The LSA is efficient in the sense that the events are processed essentially in an event-driven fashion, rather than in a time-driven fashion. This means almost no calculation is wasted on computing or maintaining the positions and velocities of the particles between the collisions. Among the event-driven algorithms intended for the same task of simulating granular flow, like, for example, the algorithm of D.C. Rapaport, the LSA is distinguished by a simpler data structure and data handling.

For any particle at any stage of calculations the LSA keeps record of only two events: an old, already processed committed event, which comprises the committed event time stamp, the particle state (including position and velocity), and, perhaps, the "partner" which could be another particle or boundary identification, the one with which the particle collided in the past, and a new event proposed for a future processing with a similar set of parameters. The new event is not committed. The maximum of the committed old event times must never exceed the minimum of the non-committed new event times.

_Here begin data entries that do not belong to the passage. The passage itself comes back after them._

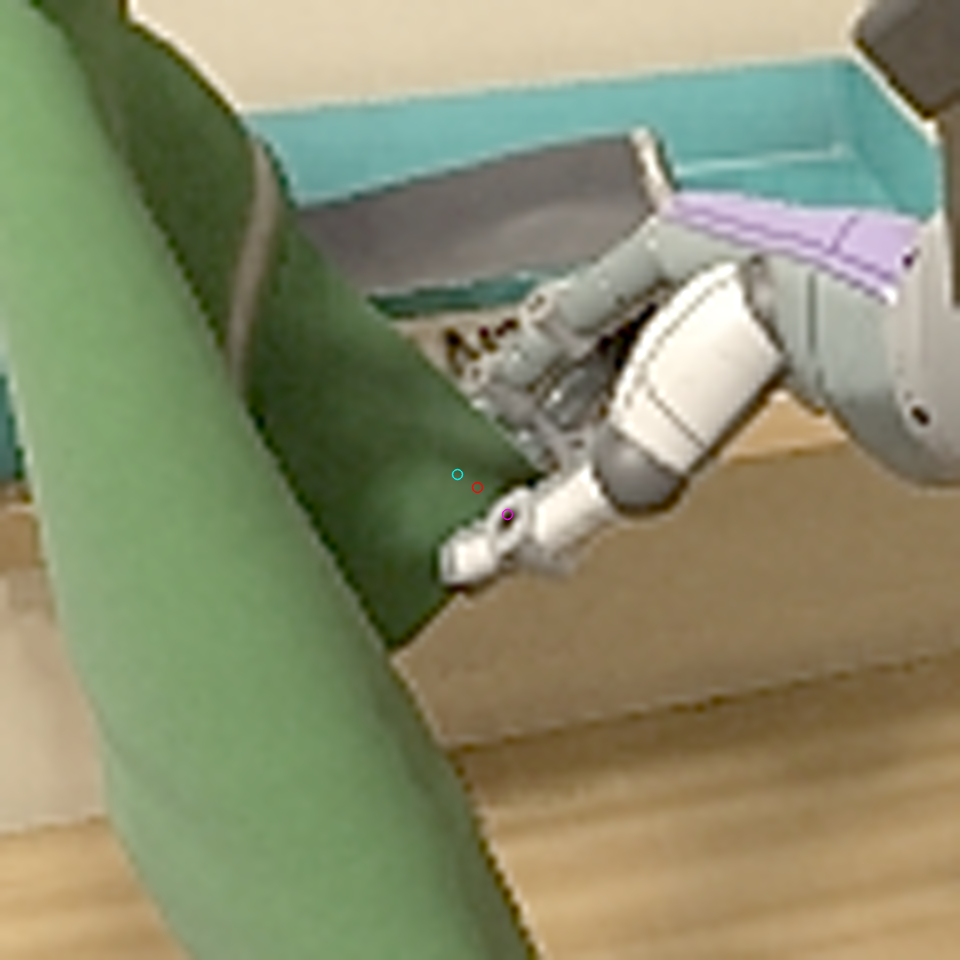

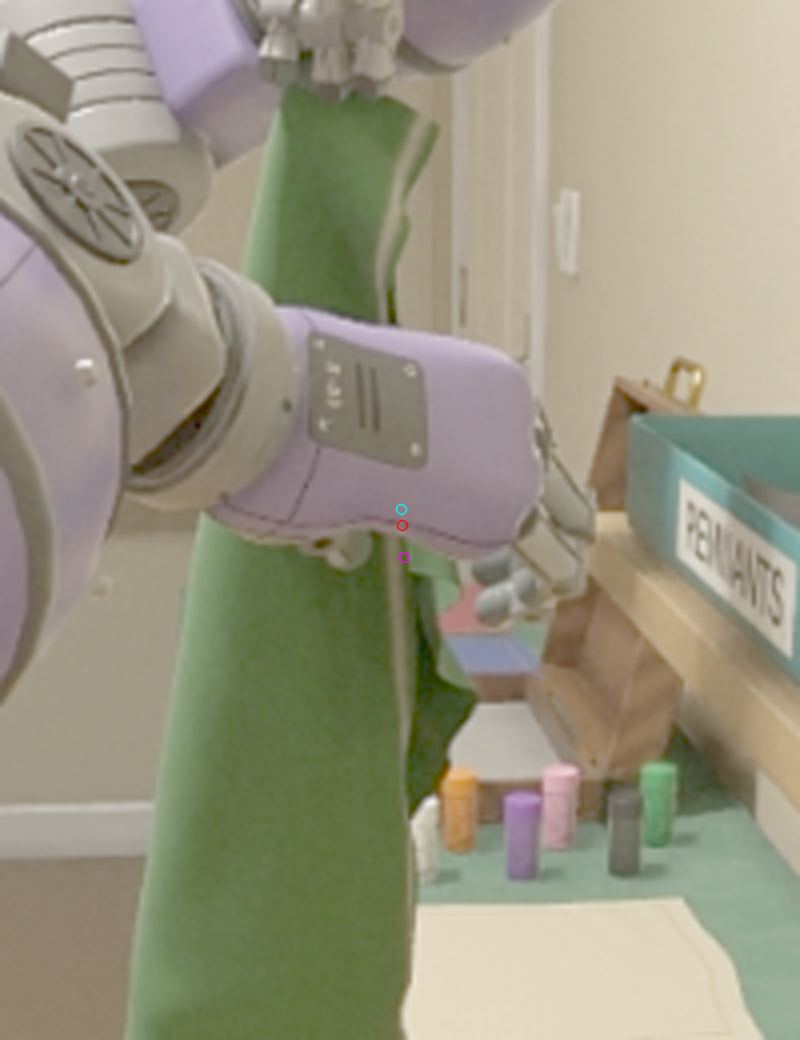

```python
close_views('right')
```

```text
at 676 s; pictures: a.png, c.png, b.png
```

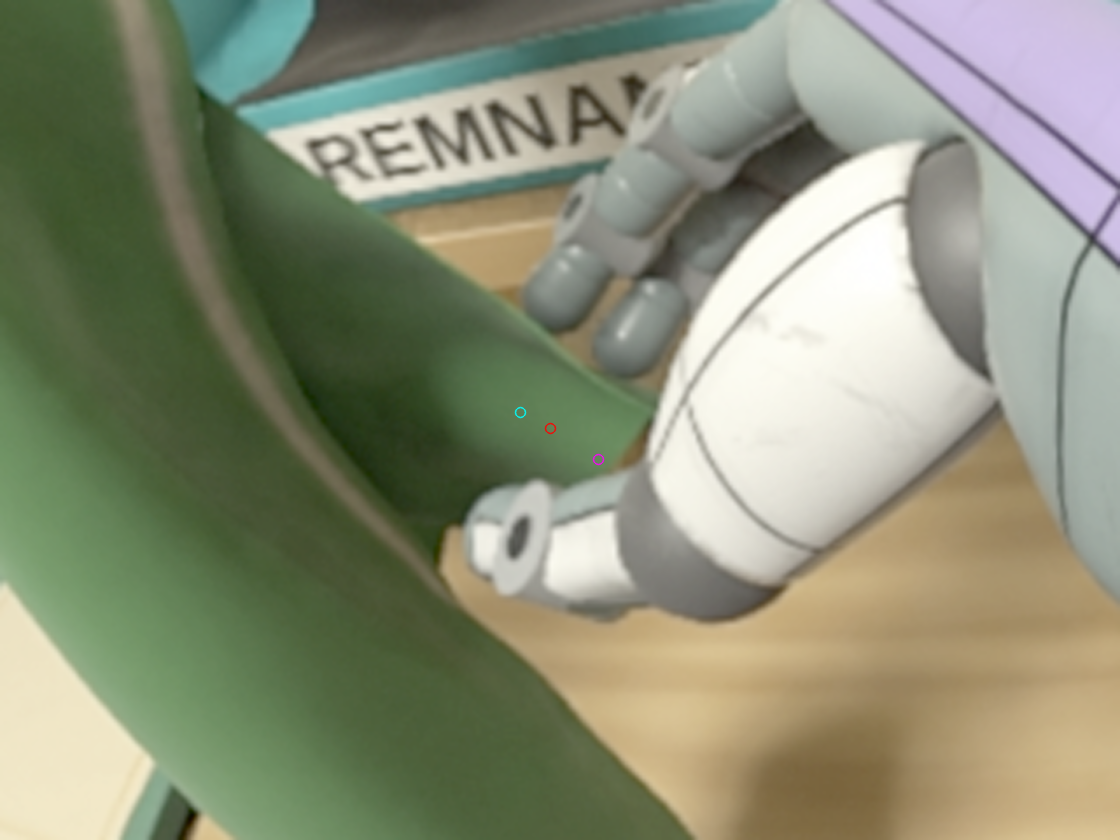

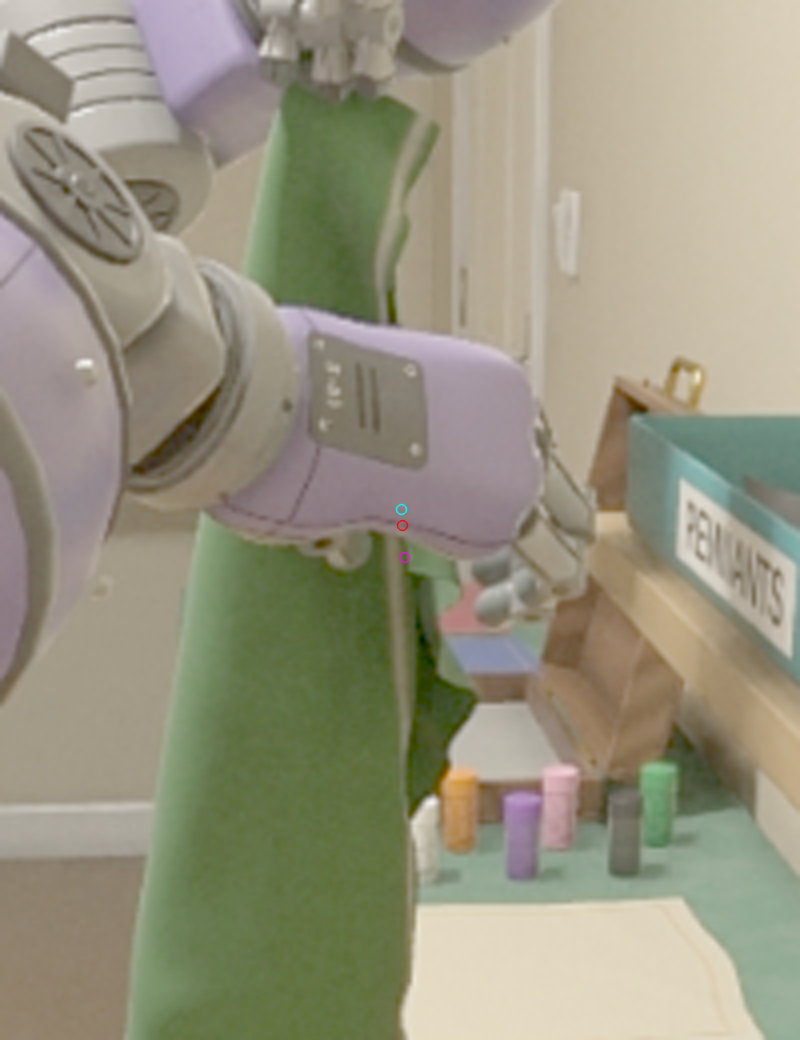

Next particle to be examined by the algorithm has the current minimum of new event times. At examining the chosen particle,
what was previously the new event, is declared to be the old one and to be committed, whereas the next new event is being scheduled, with its new time stamp, new state, and new partner, if any. As the next new event for a particle is being set,
some of the neighboring particles may update their non-committed new events to better account for the new information.

As the calculations of the LSA progress, the collision rates of particles may and usually do increase. Still the LSA successfully approaches the jamming state as long as those rates remain comparable among all the particles, except for the rattlers. (Rattlers experience consistently low collision rates. This property allows one to detect rattlers.) However,
it is possible for a few particles, even just for a single particle, to experience a very high collision rate along the approach to a certain simulated time. The rate will be increasing without a bound in proportion to the rates of collisions in the rest of the particle ensemble. If this happens, then the simulation will be stuck in time, it won't be able to progress toward the state of jamming.

The stuck-in-time failure can also occur when simulating a granular flow without particle compression or expansion. This failure mode was recognized by the practitioners of granular flow simulations as an "inelastic collapse" because it often occurs in such simulations when the restitution coefficient in collisions is low (i.e. inelastic). The failure is not specific to only the LSA algorithm. Techniques to avoid the failure have been proposed.

== History ==
The LSA was a by-product of an attempt to find a fair measure of speedup in parallel simulations. The Time Warp parallel simulation algorithm by David Jefferson was advanced as a method to simulate asynchronous spatial interactions of fighting units in combat models on a parallel computer. Colliding particles models offered similar simulation tasks with spatial interactions of particles but clear of the details that are non-essential for exposing the simulation techniques. The speedup was presented as the ratio of the execution time on a uniprocessor over that on a multiprocessor, when executing the same parallel Time Warp algorithm. Boris D. Lubachevsky noticed that such a speedup assessment might be faulty because executing a parallel algorithm for a task on a uniprocessor is not necessarily the fastest way to perform the task on such a machine. The LSA was created in an attempt to produce a faster uniprocessor simulation and hence to have a more fair assessment of the parallel speedup. Later on, a parallel simulation algorithm, different from the Time Warp, was also proposed, that, when run on a uniprocessor, reduces to the LSA.